Über ein Jahr lang liefen die Gespräche, dann kam die plötzliche Absage. Der massive Widerstand der Anwohner verhinderte, dass die Ahmadiyya Muslim Jamaat Gemeinde auf der Heimaterde eine Kirche zur Moschee umbaut. Die Neuapostolische Kirche zog sich aus den Verkaufsgesprächen zurück. Auch in Styrum wehrten sich Anwohner gegen die Pläne des Islamischen Kultur- und Integrationsvereins, an der Hohen Straße eine Moschee zu bauen und klagten – vergeblich. Beide Fälle werfen Fragen auf: Woher kommt diese fast reflexartige Gegenwehr? Gibt es eine anti-islamische Stimmung in der Stadt?

Michael Rubinstein, Geschäftsführer der Jüdischen Gemeinde, fasst es plakativ zusammen: „Die Christen bauen ihre Kirchen eher ab. Wenn Juden eine Synagoge eröffnen, muss mindestens die Ministerpräsidentin kommen. Und wenn Muslime eine Moschee bauen, wird das Ende des Abendlandes ausgerufen.“ Letzteres ist für ihn ein Zeichen von „Alltagsdiskriminierung und Rassimus“ und bezeichnend für die anti-muslimische Stimmung im Land, die auf einen Sommer folge, der von einer anti-jüdischen Stimmung geprägt gewesen sei.
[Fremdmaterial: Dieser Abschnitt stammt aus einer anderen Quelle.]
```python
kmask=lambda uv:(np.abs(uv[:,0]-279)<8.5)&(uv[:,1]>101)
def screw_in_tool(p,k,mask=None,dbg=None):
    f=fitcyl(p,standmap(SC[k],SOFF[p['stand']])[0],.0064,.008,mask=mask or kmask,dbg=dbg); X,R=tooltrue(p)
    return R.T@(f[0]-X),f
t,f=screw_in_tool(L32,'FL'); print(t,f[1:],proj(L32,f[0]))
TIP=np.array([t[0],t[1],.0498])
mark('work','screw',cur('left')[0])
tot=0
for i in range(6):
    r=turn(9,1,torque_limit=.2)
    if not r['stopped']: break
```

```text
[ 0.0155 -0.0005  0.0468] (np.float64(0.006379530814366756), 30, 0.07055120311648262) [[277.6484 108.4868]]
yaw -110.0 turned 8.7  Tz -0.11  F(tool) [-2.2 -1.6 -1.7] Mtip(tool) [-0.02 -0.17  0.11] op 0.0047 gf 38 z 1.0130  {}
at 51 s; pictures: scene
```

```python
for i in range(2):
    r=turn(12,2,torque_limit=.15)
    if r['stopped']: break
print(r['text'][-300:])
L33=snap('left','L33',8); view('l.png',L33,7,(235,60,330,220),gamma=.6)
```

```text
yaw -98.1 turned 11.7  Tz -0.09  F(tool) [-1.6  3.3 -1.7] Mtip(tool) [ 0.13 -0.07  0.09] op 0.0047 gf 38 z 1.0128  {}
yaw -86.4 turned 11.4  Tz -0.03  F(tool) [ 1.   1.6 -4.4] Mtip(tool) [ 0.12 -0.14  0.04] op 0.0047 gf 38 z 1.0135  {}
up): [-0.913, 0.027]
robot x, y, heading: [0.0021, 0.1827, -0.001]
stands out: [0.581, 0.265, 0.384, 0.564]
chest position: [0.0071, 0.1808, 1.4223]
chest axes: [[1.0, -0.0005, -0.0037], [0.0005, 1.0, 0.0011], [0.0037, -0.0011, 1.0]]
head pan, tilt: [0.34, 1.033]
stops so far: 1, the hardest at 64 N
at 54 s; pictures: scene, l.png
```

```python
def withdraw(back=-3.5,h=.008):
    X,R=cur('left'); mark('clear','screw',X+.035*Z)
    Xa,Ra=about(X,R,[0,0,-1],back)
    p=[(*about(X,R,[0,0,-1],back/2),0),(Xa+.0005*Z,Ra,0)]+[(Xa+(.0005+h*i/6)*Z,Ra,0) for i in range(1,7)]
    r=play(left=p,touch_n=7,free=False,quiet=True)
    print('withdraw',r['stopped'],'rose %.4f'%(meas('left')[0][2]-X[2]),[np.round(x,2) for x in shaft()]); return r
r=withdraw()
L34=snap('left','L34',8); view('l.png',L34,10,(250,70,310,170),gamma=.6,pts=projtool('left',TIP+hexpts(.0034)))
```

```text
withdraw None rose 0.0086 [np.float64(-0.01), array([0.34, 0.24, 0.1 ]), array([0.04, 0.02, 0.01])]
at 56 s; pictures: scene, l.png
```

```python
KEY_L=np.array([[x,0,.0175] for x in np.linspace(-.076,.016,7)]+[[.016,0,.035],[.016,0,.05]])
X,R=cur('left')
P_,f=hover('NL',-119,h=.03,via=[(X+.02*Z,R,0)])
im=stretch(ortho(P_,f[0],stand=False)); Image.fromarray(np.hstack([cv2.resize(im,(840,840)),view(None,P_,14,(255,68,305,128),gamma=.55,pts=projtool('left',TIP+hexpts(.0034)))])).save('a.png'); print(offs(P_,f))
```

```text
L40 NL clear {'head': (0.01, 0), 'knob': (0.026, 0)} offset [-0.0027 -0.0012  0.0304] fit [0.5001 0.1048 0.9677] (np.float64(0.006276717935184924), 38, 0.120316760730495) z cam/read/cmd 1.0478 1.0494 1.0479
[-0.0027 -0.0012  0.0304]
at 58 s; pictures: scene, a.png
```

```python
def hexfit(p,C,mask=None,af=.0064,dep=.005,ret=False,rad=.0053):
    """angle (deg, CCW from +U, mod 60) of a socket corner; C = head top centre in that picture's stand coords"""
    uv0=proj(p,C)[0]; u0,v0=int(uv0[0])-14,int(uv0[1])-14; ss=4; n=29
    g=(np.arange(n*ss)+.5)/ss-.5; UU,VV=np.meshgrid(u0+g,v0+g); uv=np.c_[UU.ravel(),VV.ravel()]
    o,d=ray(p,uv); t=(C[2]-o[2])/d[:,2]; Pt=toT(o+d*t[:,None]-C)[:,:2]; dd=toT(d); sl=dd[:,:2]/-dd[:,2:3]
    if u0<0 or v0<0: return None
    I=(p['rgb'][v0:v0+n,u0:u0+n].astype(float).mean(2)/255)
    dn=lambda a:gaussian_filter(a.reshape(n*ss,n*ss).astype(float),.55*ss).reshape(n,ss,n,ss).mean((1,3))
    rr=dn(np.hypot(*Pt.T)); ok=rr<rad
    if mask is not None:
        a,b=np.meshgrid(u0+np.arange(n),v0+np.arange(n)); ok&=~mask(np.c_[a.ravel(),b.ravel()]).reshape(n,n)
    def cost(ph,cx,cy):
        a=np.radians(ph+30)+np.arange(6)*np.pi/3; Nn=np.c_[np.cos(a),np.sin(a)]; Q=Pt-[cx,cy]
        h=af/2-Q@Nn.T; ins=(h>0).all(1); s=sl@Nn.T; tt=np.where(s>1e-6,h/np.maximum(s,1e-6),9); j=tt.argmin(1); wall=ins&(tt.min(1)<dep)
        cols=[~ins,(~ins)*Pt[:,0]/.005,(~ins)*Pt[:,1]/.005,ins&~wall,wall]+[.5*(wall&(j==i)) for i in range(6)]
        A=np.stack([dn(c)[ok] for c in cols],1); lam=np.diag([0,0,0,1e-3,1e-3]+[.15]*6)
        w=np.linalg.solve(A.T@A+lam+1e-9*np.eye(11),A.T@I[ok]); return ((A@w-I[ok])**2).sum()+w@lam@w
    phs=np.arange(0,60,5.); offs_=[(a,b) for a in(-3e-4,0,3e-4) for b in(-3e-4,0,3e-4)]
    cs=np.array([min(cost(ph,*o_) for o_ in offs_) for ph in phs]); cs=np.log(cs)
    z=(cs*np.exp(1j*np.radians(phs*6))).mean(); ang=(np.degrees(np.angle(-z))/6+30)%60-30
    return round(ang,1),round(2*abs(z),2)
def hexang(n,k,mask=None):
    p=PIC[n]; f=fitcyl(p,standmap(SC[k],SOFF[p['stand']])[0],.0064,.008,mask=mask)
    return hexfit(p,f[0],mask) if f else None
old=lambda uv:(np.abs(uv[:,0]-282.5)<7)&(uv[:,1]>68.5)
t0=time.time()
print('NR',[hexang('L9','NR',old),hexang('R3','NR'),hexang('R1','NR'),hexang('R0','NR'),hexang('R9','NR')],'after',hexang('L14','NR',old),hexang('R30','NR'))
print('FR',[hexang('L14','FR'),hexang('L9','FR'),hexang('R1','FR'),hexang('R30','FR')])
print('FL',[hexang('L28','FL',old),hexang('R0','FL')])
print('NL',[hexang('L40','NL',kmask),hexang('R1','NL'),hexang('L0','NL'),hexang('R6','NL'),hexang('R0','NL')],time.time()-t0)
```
Für Rubinstein kann die Lösung nur sein, gemeinsame Sache zu machen: „Wenn sich die Religionen auseinanderdividieren lassen, steht der interreligiöse Dialog auf wackeligen Füßen.“

"Genau hingucken und unterscheiden"

Pfarrer Helmut Hitzbleck, Superintendent des Ev. Kirchenkreises, glaubt, dass die täglich ins Wohnzimmer flimmernden Nachrichten, etwa über den IS-Terror, sich „wie eine dunkle Wolke niederschlagen“. Menschen, die davon beeindruckt seien, könne man dies nicht zum Vorwurf machen. „Allerdings kann es unmöglich so sein, dass jeder erst einmal öffentlich bekennen muss, was er nicht ist“, betont Helmut Hitzbleck und verweist nicht nur auf Religionsfreiheit, sondern auch auf die Unschuldsvermutung. Letztlich zeige die Unsicherheit, „dass wir noch zu wenig über Menschen muslimischen Glaubens wissen. Es fehlt noch Transparenz.“

Nicht nur ein „Nebeneinander, sondern ein friedliches Miteinander der Religionen“ erlebt Stadtdechant Michael Janßen in der Stadt. Die „Angst der Menschen aufgrund des himmelschreienden Terrors“ sei zwar nicht unbegründet, doch hat Michael Janßen die „Sorge, dass pauschalisiert wird und unberechtigte Vorurteile aufkommen“. Auch er sieht die Lösung in einem noch stärkeren Miteinander sowie in Aufklärung. „Es ist wichtig, dass wir genau hingucken und unterscheiden, damit nicht einige wenige das Bild einer ganzen Religionsgemeinschaft prägen.“

Muslimische Gemeinde setzt auf offene Türen 

Ein gutes, interreligiöses Miteinander sieht Birol Yigit in Mülheim nicht nur durch das Bündnis der Religionen. Dem Geschäftsführer der Fatih-Moschee an der Sandstraße ist das ganz wichtig: Anti-muslimische Ressentiments seien ihm noch nicht begegnet. Allerdings, setze seine Gemeinde, die zum Dachverband Ditib gehört, auf offene Türen und auf eben die so oft eingeforderte Transparenz. „Wir laden jedes Jahr zum Tag der offenen Moschee ein“, sagt der Geschäftsführer.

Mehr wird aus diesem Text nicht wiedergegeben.